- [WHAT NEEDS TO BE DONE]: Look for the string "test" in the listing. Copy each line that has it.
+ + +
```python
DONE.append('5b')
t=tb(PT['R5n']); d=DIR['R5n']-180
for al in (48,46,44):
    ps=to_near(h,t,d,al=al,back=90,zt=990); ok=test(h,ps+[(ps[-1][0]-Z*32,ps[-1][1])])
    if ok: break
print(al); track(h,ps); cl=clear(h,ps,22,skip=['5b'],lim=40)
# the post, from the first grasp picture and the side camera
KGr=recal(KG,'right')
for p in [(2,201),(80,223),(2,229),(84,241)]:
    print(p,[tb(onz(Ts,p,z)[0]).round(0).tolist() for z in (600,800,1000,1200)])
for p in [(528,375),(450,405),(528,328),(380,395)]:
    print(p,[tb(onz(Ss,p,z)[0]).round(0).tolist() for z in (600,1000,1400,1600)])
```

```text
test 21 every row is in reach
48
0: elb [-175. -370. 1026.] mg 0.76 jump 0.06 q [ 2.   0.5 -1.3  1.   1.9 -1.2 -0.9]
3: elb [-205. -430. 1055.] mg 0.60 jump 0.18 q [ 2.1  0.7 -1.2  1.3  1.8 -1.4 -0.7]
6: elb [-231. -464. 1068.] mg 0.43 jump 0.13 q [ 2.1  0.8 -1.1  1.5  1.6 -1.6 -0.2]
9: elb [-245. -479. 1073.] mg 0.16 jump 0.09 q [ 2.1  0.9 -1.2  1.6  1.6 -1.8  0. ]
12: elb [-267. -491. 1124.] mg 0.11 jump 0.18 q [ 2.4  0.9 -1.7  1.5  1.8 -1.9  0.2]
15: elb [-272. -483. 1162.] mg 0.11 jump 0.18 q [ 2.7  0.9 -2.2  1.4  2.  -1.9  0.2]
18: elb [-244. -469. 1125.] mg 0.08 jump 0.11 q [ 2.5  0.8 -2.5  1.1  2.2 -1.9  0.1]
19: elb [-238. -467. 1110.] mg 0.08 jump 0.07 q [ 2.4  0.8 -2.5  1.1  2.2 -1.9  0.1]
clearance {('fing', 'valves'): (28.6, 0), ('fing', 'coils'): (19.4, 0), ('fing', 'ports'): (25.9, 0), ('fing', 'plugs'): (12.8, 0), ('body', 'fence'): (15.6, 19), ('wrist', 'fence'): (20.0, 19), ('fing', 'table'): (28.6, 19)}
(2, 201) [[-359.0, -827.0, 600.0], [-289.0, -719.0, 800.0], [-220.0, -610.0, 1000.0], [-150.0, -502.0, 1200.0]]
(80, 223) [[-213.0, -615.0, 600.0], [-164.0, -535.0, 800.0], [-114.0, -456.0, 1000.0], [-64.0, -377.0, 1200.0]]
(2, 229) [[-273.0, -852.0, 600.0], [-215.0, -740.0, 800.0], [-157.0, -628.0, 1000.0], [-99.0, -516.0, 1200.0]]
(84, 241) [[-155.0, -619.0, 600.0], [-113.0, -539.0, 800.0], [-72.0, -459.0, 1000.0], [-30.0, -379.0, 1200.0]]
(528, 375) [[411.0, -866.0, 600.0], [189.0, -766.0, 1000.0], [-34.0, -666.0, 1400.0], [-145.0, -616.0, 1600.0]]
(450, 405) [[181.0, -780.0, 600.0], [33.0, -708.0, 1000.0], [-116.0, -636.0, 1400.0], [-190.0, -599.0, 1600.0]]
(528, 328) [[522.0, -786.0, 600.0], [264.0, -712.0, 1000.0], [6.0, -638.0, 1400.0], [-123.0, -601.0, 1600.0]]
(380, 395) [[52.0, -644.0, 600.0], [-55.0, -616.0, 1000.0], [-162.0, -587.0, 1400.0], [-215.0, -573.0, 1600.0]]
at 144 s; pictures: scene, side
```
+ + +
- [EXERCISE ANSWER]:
    ps=to_near(h,t,d,al=al,back=90,zt=990); ok=test(h,ps+[(ps[-1][0]-Z*32,ps[-1][1])])
test 21 every row is in reach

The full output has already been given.